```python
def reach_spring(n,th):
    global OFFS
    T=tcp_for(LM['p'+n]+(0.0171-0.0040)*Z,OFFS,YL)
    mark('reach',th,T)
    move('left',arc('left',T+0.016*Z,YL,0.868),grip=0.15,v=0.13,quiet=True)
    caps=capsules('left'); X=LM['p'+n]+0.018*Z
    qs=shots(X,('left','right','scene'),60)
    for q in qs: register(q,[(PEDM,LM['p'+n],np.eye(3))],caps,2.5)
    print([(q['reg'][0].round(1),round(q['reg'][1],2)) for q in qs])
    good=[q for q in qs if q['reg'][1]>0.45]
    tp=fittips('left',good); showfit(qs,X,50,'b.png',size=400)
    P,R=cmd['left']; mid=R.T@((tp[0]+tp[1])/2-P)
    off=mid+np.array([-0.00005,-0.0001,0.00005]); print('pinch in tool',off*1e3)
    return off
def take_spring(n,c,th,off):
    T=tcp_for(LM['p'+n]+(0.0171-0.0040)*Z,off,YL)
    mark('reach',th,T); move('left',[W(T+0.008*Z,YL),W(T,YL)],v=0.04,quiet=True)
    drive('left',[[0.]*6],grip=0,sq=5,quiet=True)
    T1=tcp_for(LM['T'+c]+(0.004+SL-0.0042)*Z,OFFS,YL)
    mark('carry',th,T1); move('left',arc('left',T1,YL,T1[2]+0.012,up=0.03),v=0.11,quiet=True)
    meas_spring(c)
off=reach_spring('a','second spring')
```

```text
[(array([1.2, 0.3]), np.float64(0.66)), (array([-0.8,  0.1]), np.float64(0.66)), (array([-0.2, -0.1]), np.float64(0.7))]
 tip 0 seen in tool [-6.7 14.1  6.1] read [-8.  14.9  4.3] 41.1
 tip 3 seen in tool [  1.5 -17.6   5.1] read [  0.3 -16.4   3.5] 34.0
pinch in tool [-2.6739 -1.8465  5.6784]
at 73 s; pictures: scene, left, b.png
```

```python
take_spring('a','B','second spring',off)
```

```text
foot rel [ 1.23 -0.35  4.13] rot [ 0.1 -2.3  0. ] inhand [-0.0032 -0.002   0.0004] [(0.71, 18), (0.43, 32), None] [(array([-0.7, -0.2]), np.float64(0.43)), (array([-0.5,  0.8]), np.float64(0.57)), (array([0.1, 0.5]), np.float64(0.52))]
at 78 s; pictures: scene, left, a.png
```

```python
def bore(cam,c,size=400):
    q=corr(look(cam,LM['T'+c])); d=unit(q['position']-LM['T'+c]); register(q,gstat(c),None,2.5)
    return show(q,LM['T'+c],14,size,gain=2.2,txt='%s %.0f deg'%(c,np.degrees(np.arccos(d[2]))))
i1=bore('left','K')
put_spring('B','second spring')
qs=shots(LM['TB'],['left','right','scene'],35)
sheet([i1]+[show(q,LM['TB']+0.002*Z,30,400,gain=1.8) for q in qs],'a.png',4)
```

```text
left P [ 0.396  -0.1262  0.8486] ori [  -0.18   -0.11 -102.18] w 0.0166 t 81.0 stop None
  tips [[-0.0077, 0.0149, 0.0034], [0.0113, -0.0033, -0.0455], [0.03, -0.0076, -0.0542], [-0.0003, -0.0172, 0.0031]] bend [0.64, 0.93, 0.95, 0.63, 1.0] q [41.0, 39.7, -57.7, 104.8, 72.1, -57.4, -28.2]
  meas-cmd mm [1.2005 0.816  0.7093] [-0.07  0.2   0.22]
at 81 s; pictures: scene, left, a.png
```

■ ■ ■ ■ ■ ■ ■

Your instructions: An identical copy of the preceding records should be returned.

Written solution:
```python
def reach_spring(n,th):
    global OFFS
    T=tcp_for(LM['p'+n]+(0.0171-0.0040)*Z,OFFS,YL)
    mark('reach',th,T)
    move('left',arc('left',T+0.016*Z,YL,0.868),grip=0.15,v=0.13,quiet=True)
    caps=capsules('left'); X=LM['p'+n]+0.018*Z
    qs=shots(X,('left','right','scene'),60)
    for q in qs: register(q,[(PEDM,LM['p'+n],np.eye(3))],caps,2.5)
    print([(q['reg'][0].round(1),round(q['reg'][1],2)) for q in qs])
    good=[q for q in qs if q['reg'][1]>0.45]
    tp=fittips('left',good); showfit(qs,X,50,'b.png',size=400)
    P,R=cmd['left']; mid=R.T@((tp[0]+tp[1])/2-P)
    off=mid+np.array([-0.00005,-0.0001,0.00005]); print('pinch in tool',off*1e3)
    return off
def take_spring(n,c,th,off):
    T=tcp_for(LM['p'+n]+(0.0171-0.0040)*Z,off,YL)
    mark('reach',th,T); move('left',[W(T+0.008*Z,YL),W(T,YL)],v=0.04,quiet=True)
    drive('left',[[0.]*6],grip=0,sq=5,quiet=True)
    T1=tcp_for(LM['T'+c]+(0.004+SL-0.0042)*Z,OFFS,YL)
    mark('carry',th,T1); move('left',arc('left',T1,YL,T1[2]+0.012,up=0.03),v=0.11,quiet=True)
    meas_spring(c)
off=reach_spring('a','second spring')
```

```text
[(array([1.2, 0.3]), np.float64(0.66)), (array([-0.8,  0.1]), np.float64(0.66)), (array([-0.2, -0.1]), np.float64(0.7))]
 tip 0 seen in tool [-6.7 14.1  6.1] read [-8.  14.9  4.3] 41.1
 tip 3 seen in tool [  1.5 -17.6   5.1] read [  0.3 -16.4   3.5] 34.0
pinch in tool [-2.6739 -1.8465  5.6784]
at 73 s; pictures: scene, left, b.png
```

```python
take_spring('a','B','second spring',off)
```

```text
foot rel [ 1.23 -0.35  4.13] rot [ 0.1 -2.3  0. ] inhand [-0.0032 -0.002   0.0004] [(0.71, 18), (0.43, 32), None] [(array([-0.7, -0.2]), np.float64(0.43)), (array([-0.5,  0.8]), np.float64(0.57)), (array([0.1, 0.5]), np.float64(0.52))]
at 78 s; pictures: scene, left, a.png
```

```python
def bore(cam,c,size=400):
    q=corr(look(cam,LM['T'+c])); d=unit(q['position']-LM['T'+c]); register(q,gstat(c),None,2.5)
    return show(q,LM['T'+c],14,size,gain=2.2,txt='%s %.0f deg'%(c,np.degrees(np.arccos(d[2]))))
i1=bore('left','K')
put_spring('B','second spring')
qs=shots(LM['TB'],['left','right','scene'],35)
sheet([i1]+[show(q,LM['TB']+0.002*Z,30,400,gain=1.8) for q in qs],'a.png',4)
```

```text
left P [ 0.396  -0.1262  0.8486] ori [  -0.18   -0.11 -102.18] w 0.0166 t 81.0 stop None
  tips [[-0.0077, 0.0149, 0.0034], [0.0113, -0.0033, -0.0455], [0.03, -0.0076, -0.0542], [-0.0003, -0.0172, 0.0031]] bend [0.64, 0.93, 0.95, 0.63, 1.0] q [41.0, 39.7, -57.7, 104.8, 72.1, -57.4, -28.2]
  meas-cmd mm [1.2005 0.816  0.7093] [-0.07  0.2   0.22]
at 81 s; pictures: scene, left, a.png
```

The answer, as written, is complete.